第217章 江映月看他离开
陆承影將燉盅搁在露台藤编茶几上,瓷盖掀开时涌出茉莉奶香。江映月蜷在摇椅里数银杏叶,突然被他握住指尖浸入温水:"你体寒的毛病还是没改。"羊绒毯裹上她肩头时,她挣动著打翻蜜罐,琥珀色的槐蜜在竹蓆上蜿蜒成河。
"非要把自己冻感冒?"他忽然將她连人带毯抱上膝头,下頜压著她发顶磨蹭,"十八岁那场高烧,你也是这样犟..."掌心探进毯子贴住她胃部,隔著真丝睡衣画圈轻揉,"把雪梨羹喝了,就告诉你琉璃马藏哪儿了。"
江映月別过脸,后脑勺撞到他喉结。陆承影闷哼著扣紧她腰肢,银匙抵开她紧咬的牙关:"要我像从前那样..."温热的羹汤突然被他含住半边,剩下半口隨著俯身的动作渡进她唇齿。茉莉香混著龙井茶气息在舌尖炸开,她抓皱他亚麻衬衫的手被按在胸口,掌下心跳快得惊人。
暮色漫过琉璃瓦时,陆承影正握著她的手指临摹字帖。
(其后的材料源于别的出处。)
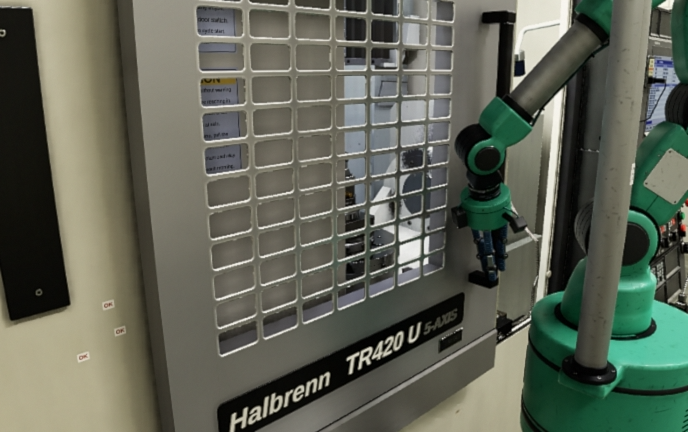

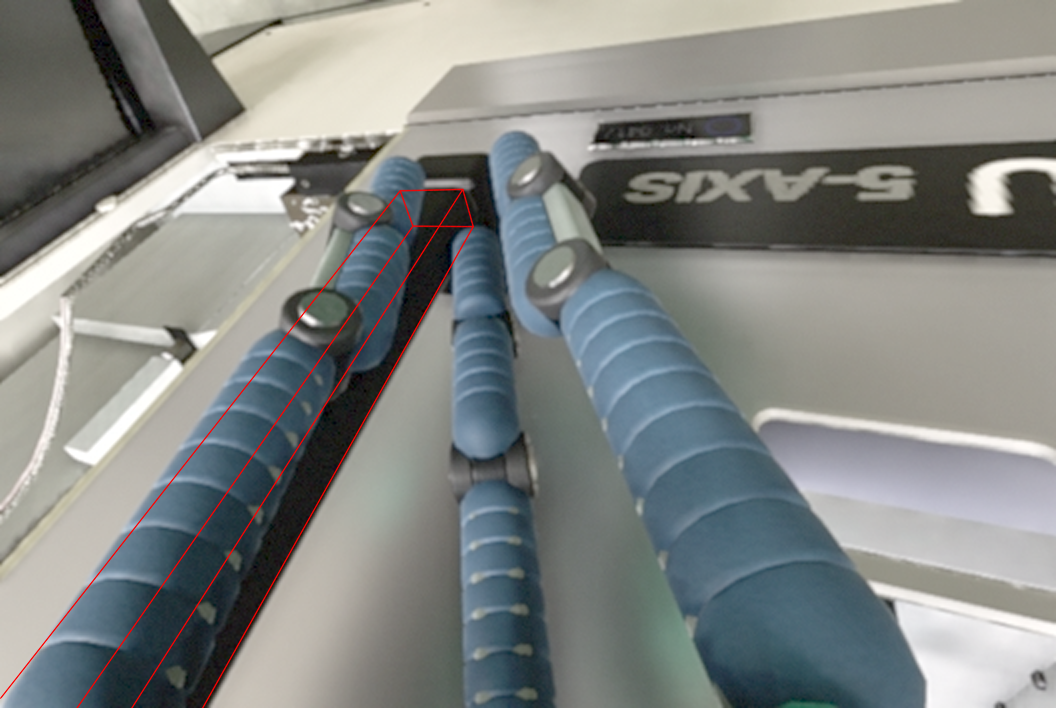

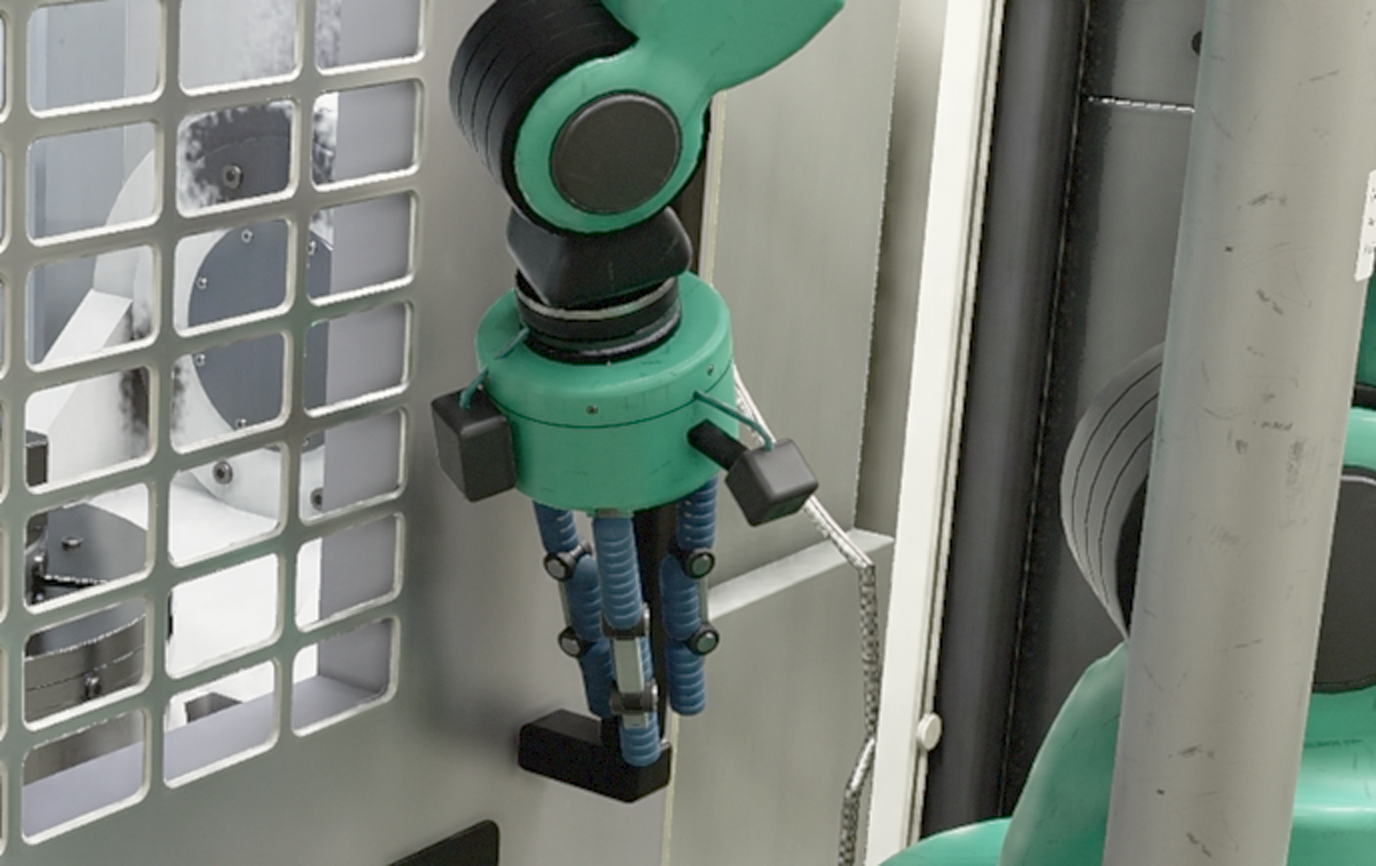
松烟墨在宣纸上晕出"静"字最后一横,她突然甩笔溅他满袖墨点:"你明知道我不爱这些!"
"你十六岁能临完《兰亭序》..."他忽然从背后环住她,掌心裹住她颤抖的右手,"现在连自己的名字都写不全?"狼毫在纸上歪扭出"江映月",最后一捺拖出长长的墨痕,像极了当年被他撕碎的分手信结尾的泪渍。
晚餐时江映月將虾饺戳得千疮百孔,陆承影突然扣住她手腕:"再糟蹋粮食,就按老规矩办。"在她惊愕的眼神中,他夹起虾饺咬住半边,將剩下半颗抵在她唇间,"像你第一次学用筷子时那样..."
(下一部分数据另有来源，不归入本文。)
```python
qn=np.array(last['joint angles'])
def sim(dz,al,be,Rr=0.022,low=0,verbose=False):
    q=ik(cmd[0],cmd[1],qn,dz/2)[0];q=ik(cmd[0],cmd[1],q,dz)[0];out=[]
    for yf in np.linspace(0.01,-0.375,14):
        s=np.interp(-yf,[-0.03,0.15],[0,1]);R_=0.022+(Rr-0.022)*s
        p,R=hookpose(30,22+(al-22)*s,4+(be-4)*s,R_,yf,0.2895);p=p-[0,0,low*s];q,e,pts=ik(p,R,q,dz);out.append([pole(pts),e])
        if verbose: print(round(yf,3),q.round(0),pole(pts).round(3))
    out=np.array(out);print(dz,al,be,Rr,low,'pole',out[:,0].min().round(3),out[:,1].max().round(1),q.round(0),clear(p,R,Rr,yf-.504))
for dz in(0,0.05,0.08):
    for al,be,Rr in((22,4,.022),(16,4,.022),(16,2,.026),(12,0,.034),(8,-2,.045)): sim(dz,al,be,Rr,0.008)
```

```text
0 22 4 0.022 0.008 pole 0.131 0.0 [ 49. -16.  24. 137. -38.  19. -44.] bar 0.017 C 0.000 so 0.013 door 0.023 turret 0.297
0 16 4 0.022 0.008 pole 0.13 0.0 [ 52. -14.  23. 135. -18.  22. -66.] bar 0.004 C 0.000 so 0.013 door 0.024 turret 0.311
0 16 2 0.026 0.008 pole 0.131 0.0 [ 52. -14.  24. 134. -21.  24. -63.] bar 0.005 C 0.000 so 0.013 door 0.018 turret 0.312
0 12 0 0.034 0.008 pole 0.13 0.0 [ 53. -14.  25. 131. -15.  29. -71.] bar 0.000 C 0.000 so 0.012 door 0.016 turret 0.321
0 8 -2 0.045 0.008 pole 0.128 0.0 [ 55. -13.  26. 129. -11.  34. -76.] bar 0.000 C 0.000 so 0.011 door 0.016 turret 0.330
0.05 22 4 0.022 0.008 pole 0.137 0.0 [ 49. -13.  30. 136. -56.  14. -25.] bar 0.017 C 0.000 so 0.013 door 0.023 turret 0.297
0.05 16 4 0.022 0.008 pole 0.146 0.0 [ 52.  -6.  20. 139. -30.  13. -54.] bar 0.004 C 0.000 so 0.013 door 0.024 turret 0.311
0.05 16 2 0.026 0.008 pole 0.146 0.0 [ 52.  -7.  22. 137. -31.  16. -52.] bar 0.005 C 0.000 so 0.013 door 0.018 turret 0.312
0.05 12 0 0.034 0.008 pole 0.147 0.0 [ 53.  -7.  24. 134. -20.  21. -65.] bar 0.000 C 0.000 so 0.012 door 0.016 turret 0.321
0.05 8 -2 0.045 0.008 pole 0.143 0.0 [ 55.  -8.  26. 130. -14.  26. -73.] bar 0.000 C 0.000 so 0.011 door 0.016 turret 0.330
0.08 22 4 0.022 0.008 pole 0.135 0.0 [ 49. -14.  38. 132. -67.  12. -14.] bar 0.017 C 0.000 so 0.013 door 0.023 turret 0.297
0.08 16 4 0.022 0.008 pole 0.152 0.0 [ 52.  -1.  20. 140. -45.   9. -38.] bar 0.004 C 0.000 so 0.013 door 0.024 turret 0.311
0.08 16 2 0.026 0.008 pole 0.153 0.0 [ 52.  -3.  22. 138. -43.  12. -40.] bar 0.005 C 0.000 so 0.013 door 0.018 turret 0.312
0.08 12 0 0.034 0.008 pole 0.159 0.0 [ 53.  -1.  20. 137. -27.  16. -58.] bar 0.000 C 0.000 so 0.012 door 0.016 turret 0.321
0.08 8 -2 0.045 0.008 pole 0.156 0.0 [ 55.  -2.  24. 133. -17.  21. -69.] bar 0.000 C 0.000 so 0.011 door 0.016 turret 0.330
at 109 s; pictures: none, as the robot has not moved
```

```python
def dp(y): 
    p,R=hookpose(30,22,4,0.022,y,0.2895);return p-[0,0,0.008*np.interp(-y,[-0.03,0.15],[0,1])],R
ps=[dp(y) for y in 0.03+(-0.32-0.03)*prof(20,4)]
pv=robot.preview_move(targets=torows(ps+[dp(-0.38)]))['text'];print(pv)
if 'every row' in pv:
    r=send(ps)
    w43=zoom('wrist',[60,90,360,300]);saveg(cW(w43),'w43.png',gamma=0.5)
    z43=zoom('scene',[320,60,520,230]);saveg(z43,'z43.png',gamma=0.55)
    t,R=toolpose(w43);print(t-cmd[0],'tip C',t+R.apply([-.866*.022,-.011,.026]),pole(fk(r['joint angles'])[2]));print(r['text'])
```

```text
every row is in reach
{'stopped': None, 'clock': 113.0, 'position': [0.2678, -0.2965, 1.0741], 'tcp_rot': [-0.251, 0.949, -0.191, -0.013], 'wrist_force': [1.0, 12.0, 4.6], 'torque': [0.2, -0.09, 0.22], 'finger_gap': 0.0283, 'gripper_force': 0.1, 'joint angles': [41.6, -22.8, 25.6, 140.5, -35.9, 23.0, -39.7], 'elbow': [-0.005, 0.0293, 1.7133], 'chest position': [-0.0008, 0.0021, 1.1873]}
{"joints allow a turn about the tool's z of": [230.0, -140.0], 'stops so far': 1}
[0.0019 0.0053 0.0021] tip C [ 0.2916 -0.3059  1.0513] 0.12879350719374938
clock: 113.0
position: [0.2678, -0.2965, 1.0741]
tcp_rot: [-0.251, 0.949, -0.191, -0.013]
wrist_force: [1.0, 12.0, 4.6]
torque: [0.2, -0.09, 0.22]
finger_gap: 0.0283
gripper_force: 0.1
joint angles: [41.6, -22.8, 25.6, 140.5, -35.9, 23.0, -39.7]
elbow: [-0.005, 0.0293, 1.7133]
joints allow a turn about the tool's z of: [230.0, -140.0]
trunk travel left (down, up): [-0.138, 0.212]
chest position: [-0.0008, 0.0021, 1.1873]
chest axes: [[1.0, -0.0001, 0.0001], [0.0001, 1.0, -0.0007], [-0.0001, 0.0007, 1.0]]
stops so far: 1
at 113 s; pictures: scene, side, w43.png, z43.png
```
水晶吊灯突然熄灭,满室坠入黑暗。江映月碰倒柠檬水杯的瞬间,被扯进带著檀木香的怀抱。"怕黑这点倒是没变。"陆承影的轻笑震著胸腔,指尖在她掌心画圈,"十八岁停电那晚,你也是这么钻进我..."
烛台倏然亮起,暖黄光晕里浮动著四百二十支香薰蜡烛——正是他们分离的月份数。江映月在摇曳烛火中看见满墙照片,从十六岁陶艺课沾著泥点的笑,到昨夜被他哄著吃药的蹙眉,每张右下角都標著日期与体温记录。
"你每天偷量我体温?"她扯落最近期的照片,背面竟详细记录著入睡时长与梦话內容。陆承影夺回相框掛上蔷薇藤:"不记下来,怎么知道你装睡时睫毛颤几下?"
当江映月將参鸡汤泼向照片墙时,陆承影已擒住她手腕按在青砖墙。油渍在墙面上绽成墨梅,他忽然舔去她虎口溅到的汤汁:"这道菜是你妈妈住院前教我的。"温热的唇流连至她腕间旧疤,"她说你冬天离了这汤活不成。"
月光漫过药柜时,江映月正將药丸埋进绿植盆里。陆承影倚著门框拋接银杏果:"第三盆琴叶榕了,你打算毒死我多少心头好?"突然从背后將她锁进怀里,带著薄茧的指腹撬开她齿关,"不想吃胶囊?那我们换种方式..."
银杏果的苦味在唇齿间漫开,江映月挣扎著咬破他舌尖。血腥味中混入蜂蜜的甜,陆承影变魔术般从领口掏出琉璃罐:"跟以前一样,咬我一口得赔颗蜜饯。"她踢翻的瓷罐滚出二十八颗盐渍梅子——正是他们分別的年岁数。